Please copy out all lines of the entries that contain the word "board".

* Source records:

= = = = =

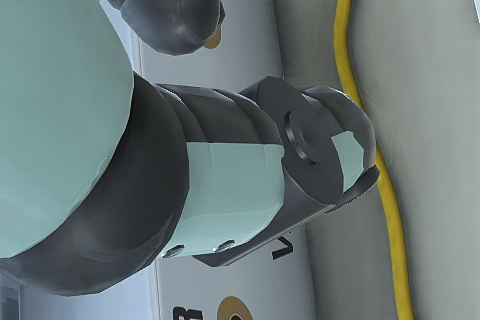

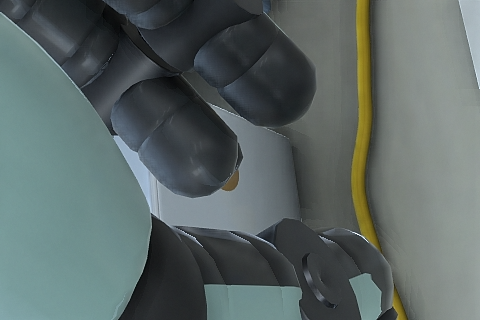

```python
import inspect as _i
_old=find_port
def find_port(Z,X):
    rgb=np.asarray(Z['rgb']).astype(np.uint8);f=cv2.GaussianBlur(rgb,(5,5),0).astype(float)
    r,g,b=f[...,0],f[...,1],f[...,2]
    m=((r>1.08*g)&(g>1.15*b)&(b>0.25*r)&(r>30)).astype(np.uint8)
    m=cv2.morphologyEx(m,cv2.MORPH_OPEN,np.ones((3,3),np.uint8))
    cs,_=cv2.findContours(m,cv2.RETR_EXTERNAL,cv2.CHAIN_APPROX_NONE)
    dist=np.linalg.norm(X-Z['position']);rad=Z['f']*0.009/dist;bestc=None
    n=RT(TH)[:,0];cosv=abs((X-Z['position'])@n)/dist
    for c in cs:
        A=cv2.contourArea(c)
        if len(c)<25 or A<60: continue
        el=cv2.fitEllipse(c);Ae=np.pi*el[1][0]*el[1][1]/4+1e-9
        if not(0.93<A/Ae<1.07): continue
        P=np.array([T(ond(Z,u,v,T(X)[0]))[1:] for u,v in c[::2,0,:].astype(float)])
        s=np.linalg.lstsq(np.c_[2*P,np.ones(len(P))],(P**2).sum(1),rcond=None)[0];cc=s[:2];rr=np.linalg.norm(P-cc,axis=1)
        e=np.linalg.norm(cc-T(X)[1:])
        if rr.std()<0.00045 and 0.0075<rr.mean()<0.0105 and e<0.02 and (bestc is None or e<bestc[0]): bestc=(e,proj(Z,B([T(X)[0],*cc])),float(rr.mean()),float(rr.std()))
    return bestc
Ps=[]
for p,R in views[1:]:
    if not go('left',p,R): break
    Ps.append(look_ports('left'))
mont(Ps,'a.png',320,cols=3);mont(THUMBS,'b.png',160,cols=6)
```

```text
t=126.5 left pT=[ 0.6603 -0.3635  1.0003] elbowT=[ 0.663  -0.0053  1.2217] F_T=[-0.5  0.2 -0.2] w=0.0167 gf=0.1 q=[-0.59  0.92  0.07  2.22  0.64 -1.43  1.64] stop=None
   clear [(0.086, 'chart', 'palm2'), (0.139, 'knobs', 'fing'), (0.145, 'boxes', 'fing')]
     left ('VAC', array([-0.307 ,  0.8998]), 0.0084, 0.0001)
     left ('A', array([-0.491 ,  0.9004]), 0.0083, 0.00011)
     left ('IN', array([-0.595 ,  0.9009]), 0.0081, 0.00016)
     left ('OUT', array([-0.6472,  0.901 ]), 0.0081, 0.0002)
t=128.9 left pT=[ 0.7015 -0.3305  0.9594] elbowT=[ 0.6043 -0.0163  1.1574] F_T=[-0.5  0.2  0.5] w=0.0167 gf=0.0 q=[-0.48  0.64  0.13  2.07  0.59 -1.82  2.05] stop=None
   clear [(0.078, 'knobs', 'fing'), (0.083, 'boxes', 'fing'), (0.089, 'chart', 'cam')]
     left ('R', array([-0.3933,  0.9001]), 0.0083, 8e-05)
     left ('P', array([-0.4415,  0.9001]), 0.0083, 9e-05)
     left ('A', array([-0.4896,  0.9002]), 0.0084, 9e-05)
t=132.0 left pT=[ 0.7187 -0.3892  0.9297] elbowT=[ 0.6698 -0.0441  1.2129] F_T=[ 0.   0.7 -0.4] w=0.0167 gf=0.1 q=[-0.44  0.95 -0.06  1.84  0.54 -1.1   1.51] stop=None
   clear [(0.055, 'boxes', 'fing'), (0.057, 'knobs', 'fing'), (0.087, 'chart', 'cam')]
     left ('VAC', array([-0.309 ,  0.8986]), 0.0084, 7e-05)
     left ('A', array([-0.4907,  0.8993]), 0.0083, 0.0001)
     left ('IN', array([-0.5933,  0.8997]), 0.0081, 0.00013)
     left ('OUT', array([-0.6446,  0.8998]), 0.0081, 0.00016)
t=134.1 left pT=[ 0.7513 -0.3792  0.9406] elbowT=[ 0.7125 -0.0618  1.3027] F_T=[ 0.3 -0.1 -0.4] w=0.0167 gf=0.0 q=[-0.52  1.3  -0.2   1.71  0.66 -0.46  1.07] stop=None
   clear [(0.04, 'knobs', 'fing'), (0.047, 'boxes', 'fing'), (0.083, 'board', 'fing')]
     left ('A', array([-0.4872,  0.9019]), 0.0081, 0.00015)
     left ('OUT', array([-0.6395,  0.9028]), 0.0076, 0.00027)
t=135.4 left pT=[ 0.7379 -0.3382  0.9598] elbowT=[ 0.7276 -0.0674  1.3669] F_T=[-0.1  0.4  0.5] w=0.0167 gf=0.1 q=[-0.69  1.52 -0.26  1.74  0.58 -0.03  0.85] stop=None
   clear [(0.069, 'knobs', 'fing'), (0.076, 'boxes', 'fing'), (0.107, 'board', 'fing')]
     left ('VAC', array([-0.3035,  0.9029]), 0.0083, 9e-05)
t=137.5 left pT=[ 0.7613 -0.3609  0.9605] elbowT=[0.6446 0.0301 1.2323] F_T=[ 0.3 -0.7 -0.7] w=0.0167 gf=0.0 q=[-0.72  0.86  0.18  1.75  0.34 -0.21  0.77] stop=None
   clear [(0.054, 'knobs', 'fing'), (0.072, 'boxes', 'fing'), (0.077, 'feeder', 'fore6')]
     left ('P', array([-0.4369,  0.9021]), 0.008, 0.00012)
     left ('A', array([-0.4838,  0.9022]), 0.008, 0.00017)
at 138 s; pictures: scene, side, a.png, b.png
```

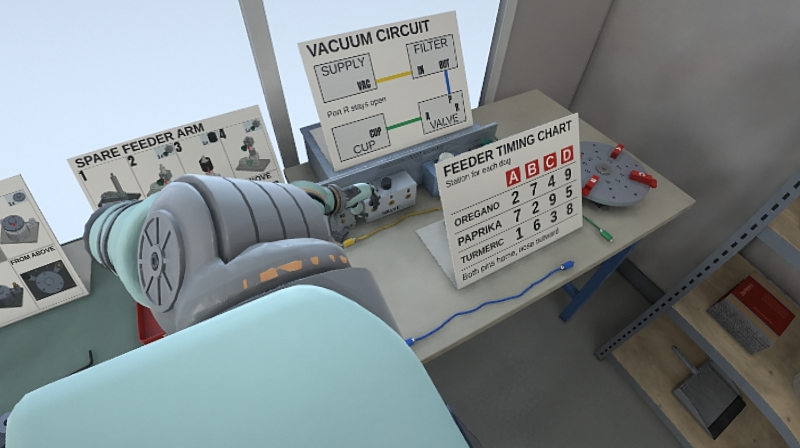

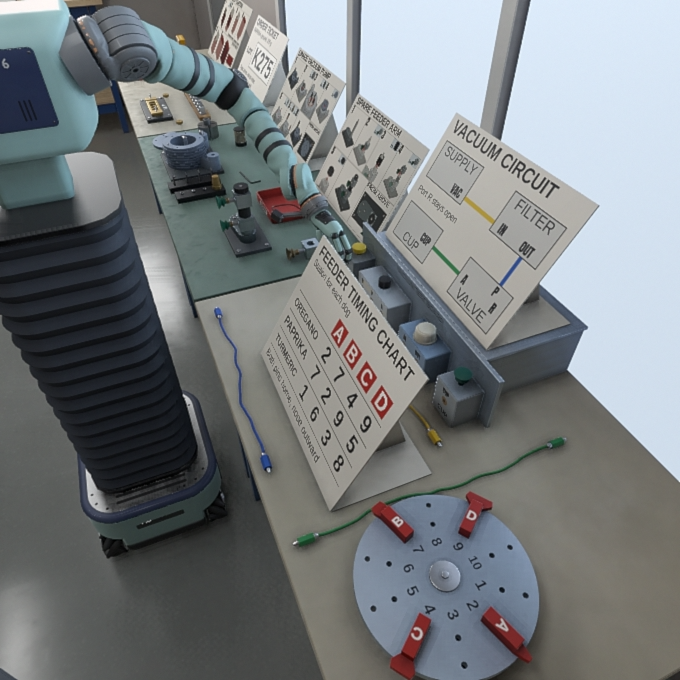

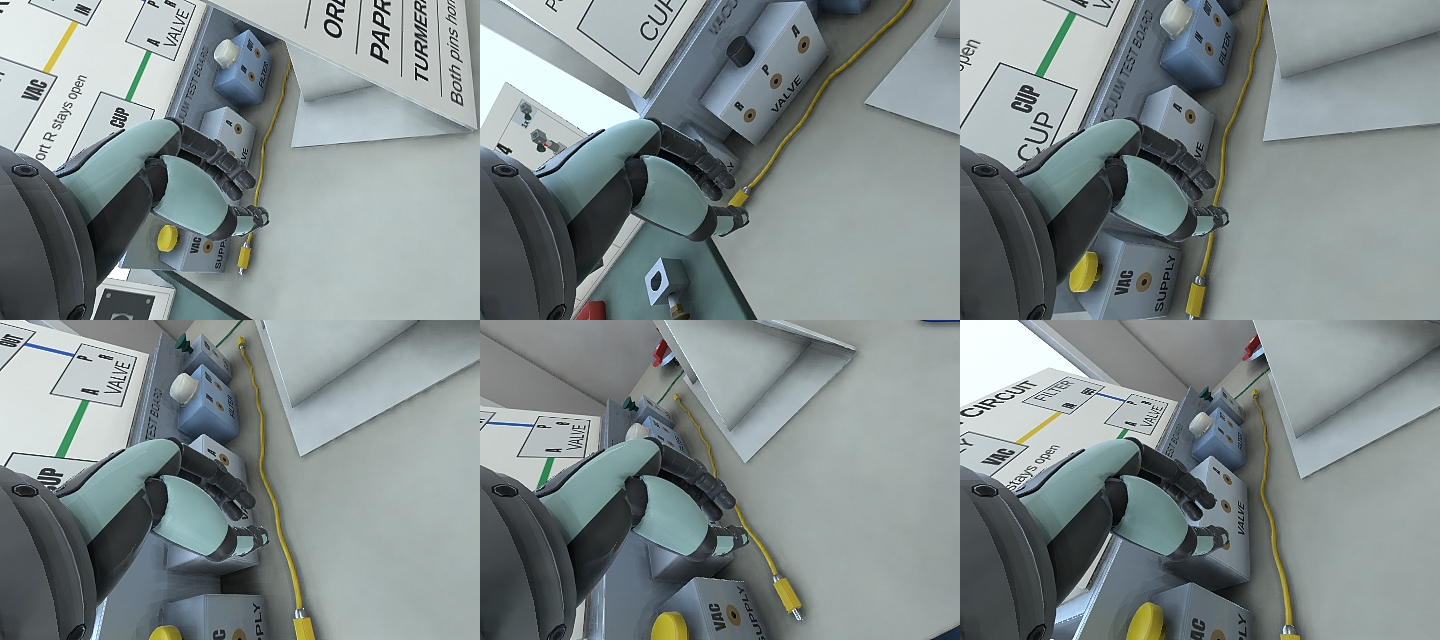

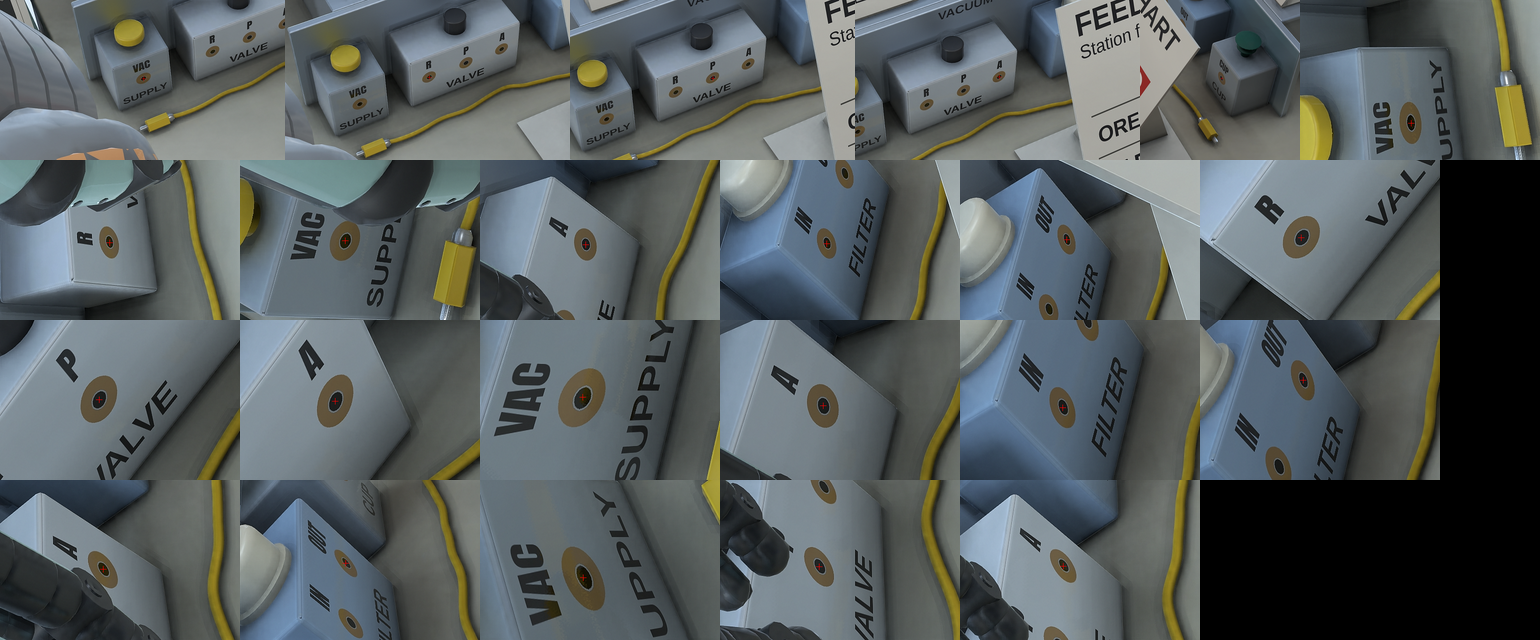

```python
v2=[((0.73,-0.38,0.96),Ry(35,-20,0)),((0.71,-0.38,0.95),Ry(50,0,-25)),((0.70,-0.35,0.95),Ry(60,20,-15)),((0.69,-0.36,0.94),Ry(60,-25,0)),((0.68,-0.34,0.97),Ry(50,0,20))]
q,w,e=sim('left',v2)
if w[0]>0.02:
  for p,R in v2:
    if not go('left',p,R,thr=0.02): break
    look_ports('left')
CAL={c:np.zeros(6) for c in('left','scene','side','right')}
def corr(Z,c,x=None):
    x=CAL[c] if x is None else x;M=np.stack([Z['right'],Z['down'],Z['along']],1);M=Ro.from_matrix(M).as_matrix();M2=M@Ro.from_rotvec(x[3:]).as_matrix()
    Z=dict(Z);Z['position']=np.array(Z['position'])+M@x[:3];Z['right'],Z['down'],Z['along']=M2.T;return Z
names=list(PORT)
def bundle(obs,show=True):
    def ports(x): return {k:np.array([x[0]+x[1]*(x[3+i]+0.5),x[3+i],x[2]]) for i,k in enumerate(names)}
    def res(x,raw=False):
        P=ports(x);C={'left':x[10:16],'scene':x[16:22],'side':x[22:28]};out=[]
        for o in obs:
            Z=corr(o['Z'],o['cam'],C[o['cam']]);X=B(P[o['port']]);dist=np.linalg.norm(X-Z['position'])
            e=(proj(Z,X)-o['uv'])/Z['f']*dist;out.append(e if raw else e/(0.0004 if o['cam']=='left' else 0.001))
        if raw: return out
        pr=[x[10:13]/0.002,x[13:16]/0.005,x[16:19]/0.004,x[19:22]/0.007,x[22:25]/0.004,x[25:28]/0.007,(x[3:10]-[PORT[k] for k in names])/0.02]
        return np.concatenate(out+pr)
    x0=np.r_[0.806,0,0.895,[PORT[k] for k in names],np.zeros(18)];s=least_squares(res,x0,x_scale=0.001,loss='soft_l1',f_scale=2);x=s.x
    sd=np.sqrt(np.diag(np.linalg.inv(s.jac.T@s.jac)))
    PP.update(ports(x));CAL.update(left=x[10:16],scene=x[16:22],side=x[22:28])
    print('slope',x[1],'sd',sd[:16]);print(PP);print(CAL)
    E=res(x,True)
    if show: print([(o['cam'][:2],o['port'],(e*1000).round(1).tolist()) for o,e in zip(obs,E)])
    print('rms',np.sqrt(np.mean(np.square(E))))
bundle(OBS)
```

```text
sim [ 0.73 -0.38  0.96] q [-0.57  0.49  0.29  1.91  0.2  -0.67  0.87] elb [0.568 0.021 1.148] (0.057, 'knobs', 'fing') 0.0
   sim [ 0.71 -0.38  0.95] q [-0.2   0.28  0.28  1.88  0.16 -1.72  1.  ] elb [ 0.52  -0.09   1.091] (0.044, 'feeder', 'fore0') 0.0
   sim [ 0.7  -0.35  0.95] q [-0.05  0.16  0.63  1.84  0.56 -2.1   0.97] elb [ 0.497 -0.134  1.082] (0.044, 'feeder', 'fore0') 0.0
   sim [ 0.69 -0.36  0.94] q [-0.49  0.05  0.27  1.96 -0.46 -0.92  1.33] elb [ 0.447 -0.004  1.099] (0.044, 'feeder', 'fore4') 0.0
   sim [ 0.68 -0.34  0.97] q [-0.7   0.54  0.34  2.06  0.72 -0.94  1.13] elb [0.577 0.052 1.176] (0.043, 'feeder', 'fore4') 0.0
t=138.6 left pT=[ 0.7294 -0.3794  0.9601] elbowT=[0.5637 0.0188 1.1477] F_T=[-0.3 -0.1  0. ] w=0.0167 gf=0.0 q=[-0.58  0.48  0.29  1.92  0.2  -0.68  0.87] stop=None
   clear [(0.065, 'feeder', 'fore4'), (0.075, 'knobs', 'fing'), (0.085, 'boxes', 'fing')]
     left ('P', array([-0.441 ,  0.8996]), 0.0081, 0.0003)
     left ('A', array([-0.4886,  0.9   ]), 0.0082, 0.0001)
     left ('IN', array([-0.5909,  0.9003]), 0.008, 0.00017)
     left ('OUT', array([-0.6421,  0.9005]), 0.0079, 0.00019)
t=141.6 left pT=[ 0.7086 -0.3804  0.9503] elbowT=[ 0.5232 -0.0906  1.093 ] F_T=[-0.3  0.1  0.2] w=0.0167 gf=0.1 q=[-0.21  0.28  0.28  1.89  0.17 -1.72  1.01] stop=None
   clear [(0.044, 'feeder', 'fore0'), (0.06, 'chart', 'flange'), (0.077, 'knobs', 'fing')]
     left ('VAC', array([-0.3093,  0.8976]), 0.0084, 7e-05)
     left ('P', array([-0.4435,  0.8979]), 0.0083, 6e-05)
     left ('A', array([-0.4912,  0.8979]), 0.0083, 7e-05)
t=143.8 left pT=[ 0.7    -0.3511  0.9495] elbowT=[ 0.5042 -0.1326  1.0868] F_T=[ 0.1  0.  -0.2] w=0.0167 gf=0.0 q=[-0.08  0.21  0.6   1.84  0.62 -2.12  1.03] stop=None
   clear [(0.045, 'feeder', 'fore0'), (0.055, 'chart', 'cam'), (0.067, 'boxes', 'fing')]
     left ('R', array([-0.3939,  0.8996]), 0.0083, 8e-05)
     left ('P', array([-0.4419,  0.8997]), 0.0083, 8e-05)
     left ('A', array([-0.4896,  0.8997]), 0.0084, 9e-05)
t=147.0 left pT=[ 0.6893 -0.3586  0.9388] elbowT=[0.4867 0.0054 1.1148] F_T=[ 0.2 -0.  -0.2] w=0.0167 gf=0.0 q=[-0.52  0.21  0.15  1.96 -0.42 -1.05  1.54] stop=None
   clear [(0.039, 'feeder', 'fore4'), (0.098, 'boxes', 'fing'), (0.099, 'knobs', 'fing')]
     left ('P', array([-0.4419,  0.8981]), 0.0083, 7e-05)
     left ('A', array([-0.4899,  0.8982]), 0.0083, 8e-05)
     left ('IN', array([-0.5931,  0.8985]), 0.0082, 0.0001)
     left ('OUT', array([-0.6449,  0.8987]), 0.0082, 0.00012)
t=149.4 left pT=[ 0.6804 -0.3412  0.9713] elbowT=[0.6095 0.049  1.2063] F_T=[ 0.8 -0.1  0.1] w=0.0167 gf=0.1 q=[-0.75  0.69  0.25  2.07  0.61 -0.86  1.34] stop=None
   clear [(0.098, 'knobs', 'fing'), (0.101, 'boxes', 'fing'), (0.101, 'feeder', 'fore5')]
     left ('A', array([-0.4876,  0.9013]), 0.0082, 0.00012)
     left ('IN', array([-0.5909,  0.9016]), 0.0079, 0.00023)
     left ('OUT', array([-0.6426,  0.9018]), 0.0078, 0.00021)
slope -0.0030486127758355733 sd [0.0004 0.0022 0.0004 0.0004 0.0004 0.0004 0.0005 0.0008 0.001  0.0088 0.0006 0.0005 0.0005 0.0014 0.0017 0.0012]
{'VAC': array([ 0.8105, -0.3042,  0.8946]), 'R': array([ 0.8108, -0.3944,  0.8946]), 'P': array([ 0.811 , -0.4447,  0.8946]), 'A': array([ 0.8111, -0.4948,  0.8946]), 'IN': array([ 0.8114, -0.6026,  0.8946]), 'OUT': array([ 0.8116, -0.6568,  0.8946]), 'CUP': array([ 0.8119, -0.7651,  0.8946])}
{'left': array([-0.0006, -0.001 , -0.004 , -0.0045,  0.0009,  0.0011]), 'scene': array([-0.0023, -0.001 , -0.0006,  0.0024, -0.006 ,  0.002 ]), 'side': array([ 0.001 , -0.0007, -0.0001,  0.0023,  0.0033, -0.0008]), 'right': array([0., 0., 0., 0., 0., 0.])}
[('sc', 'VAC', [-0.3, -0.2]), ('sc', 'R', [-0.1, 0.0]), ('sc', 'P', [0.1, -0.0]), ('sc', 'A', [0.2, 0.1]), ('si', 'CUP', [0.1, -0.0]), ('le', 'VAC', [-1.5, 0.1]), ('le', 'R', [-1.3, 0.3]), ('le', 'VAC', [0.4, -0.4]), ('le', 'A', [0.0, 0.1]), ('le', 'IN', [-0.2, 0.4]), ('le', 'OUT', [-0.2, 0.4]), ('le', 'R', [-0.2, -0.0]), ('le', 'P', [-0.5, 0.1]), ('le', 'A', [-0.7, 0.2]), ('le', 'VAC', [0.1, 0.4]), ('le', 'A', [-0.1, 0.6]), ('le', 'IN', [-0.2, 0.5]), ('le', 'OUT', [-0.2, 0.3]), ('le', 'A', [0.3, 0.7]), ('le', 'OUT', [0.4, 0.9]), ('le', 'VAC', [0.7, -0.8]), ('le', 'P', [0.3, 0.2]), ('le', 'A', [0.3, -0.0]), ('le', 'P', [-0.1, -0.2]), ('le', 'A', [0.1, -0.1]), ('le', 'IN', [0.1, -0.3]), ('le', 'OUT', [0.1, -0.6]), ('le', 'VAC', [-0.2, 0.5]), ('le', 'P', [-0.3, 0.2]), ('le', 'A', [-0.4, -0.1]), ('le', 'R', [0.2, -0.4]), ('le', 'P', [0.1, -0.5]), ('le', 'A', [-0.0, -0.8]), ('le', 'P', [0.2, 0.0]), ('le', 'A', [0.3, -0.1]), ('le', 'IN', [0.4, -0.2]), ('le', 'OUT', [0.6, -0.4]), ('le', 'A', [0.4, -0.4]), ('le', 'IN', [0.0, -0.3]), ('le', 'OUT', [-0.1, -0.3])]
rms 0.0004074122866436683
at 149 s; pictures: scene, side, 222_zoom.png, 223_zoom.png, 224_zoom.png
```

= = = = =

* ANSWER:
   clear [(0.04, 'knobs', 'fing'), (0.047, 'boxes', 'fing'), (0.083, 'board', 'fing')]
   clear [(0.069, 'knobs', 'fing'), (0.076, 'boxes', 'fing'), (0.107, 'board', 'fing')]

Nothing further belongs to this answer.